15 feb 2024

1993 METAMORFOSIS

Metamorfosis. Por PABLO LAU
(No todos los amores son baldíos, ni todos desamores dejan mal sabor de boca, ni todos salteadores de caminos saben que les van a saquear a ellos, ni el ciego que palpa las paredes para mirar es incapaz de digerir chismorreos, ni el tuerto borracho se niega a andar sobre un trazado de línea blanca, ni el más cojo deja de oír una sonoridad tirada a escondidas al aire. ¡Si hasta la niña más mimada por papá y mamá sabe distinguir un canguro de un gorrión! ¿Cómo no voy a saber yo bailar en la cuerda floja de este escrito sobre la gracia humana que me tocó sufrir?).
Mi amiga la rana me reprocha que yo sea burro viejo. ¡Vaya! Hemos bailado antaño bajo la lluvia, mojándonos y saltando por encima de los charcos, abrazados sin poder ni respirar. No dijo nada, pero noté durante la cena, a la que la invité en el mejor restaurante del pueblo, y durante nuestro diálogo carnal e hinchado, que debíamos separarnos para siempre, al recordar ella y yo tiempos pasados y no tan lejanos.

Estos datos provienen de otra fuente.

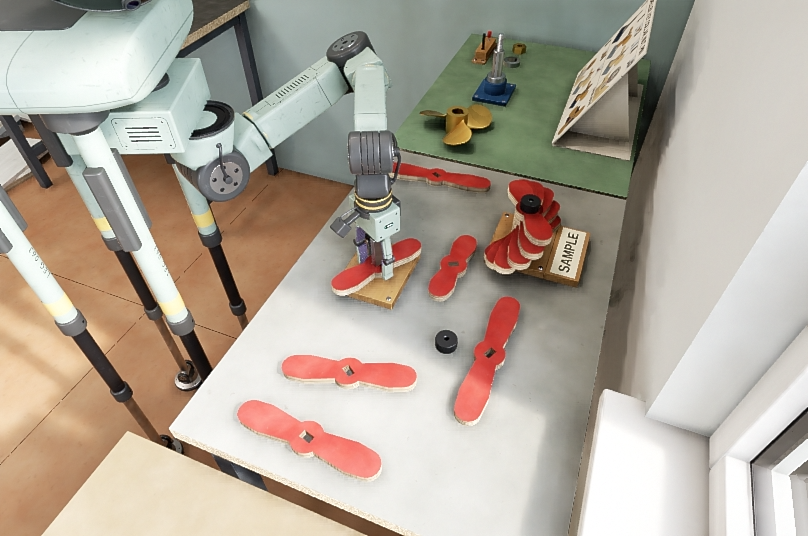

Yo, demasiado burro y viejo, había metido mis patas en los charcos del parque público de nuestra ciudad, donde ella solía dar sus saltos, saltos altos y veloces y lejanos de un charco a otro, armoniosos y provocativos para mí; me metí en un charco suyo con tan mala pata, que me la rompí. Era un sábado por la tarde, casi de noche, y primavera. ¡Había tanta gente para mofarse, reírse a nuestra costa! Al oír mi amiga la rana las carcajadas dedicadas a mi desgracia, saltó hacia mi cuello, se agarró, casi me ahogó. Fue así como empezó nuestro amor.

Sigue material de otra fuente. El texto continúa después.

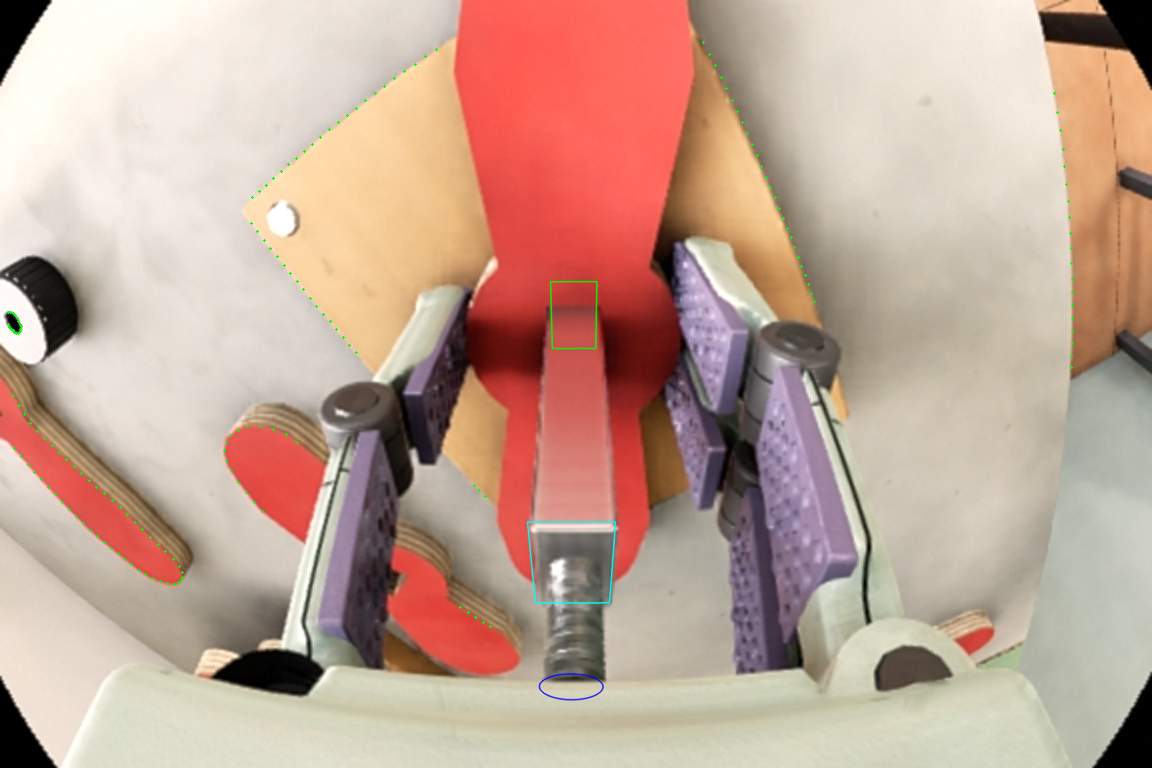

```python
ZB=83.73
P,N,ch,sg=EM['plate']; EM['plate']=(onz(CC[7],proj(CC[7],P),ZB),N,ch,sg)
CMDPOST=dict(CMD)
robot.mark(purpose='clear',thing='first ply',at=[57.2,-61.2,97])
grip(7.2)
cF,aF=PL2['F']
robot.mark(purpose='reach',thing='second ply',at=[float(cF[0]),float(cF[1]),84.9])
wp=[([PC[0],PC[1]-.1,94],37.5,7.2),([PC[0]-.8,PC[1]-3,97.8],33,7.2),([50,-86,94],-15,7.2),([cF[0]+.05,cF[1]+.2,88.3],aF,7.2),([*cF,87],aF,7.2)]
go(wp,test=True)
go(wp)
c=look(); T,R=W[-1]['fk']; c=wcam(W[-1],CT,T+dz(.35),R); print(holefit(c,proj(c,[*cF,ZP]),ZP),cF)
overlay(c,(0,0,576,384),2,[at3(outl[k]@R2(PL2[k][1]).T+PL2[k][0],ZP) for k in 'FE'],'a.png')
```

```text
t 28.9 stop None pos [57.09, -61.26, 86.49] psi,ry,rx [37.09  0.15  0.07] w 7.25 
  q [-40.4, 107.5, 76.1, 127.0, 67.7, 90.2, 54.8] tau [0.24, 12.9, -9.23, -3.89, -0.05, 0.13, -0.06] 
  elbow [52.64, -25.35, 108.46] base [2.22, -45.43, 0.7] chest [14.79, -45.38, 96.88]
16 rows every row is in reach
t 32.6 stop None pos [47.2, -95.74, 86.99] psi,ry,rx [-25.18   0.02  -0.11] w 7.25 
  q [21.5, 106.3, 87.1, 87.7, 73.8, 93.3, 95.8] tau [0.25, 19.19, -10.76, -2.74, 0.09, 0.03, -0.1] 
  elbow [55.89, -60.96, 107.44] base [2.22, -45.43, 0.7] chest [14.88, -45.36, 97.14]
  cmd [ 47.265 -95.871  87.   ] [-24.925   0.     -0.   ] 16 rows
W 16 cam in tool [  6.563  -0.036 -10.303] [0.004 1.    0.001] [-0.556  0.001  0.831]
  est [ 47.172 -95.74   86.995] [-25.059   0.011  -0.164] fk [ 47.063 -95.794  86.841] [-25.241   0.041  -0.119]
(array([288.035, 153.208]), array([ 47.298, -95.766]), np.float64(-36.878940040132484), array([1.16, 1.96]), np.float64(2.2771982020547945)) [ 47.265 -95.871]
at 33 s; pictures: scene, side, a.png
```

Después, cada día que podía me acercaba a los charcos de aquel paseo, pero entre semana, cuando había poca gente; ella ya me esperaba y saltaba, brincaba por encima de mis hombros, sobre mi cabeza, se agarraba a mi rabo, se pegaba a mis costillas, me hacía cosquillas en mis partes más tiernas, se quedaba quieta en mi morro, se metió en mis orejas, tapaba mis ojos con su cuerpo fresco, húmedo y..., croaba, croaba tanto que llegué a odiarla y yo daba patadas y coces y brincos locos al aire. Claro: quería secuestrarla, apropiarme de ella para siempre y hasta el fin de mi vida terrenal. No lo conseguí nunca mientras jugábamos; pero ella bien conocía mi insana intención.

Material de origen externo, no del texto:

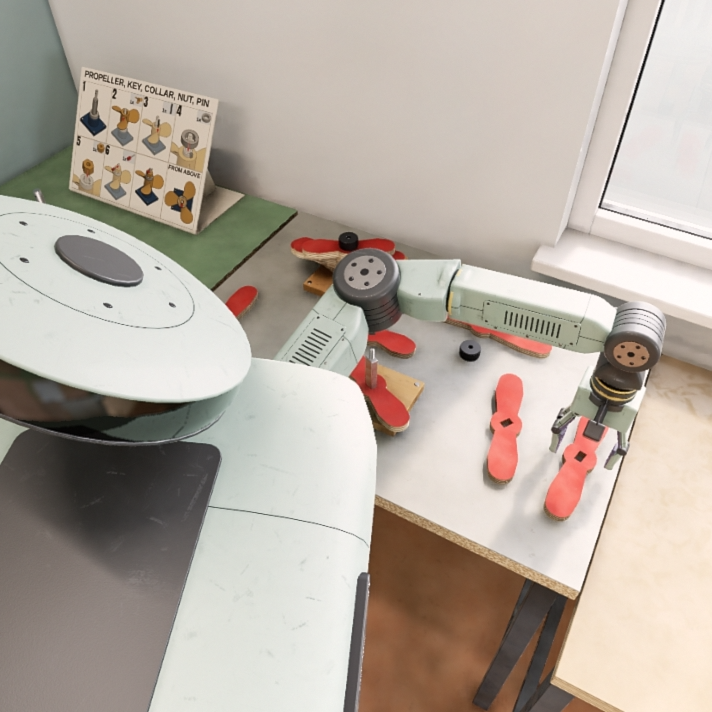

Todo aquello se lo recordé sentados los dos en el restaurante. También hice revivir las salpicaduras de «cagaícas» de los gorriones encima de mi cabeza loca al irse el sol o la rabia por mi impaciencia mientras me mojaba las patas en los charcos donde ella vivía. ¡Cómo bebí el agua de su bañera hundiendo mi hocico sólo a medias para poder respirar y sufrir. Pero venían los grillos a acariciarme mientras cantaban el himno de sus amores.
Todo ello se lo recordé mientras consultábamos la carta para pedir la cena al camarero de turno, tan amable y gentil; pero él no tenía nada de lo que pedimos. Ella quería como entrada mis criadillas a la plancha, como plato fuerte mis nalgas coloradas con las setas de mis pies, y de postre leche medio cuajada de mi alma de amante eterno. ¿Y yo? Un potaje de garbanzos con sus orejas y sus labios, después, en crudo, costillas de su pecho izquierdo, y como postre un revoltijo en sus cabellos más rizados.
Salió la cocinera para defender al camarero disgustado y..., claro, mi amiga empezó a saltar de mesa en mesa, entre los comensales, debajo de las sillas, y yo a dar coces por doquier. Nos echaron. Estaba lloviendo, la lluvia caliente del mes de mayo y nos fuimos a sus charcos para bailar, y salió la luna llena y había flores rojas y lilas, y oímos los pitidos del tren y subimos a él y nos fuimos muy lejos.
Desde entonces no hemos vuelto, aunque de vez en cuando os saludamos desde una nube muy alta que pasa por encima de vuestra cabeza. Pero no podéis vernos, no podéis, no podéis.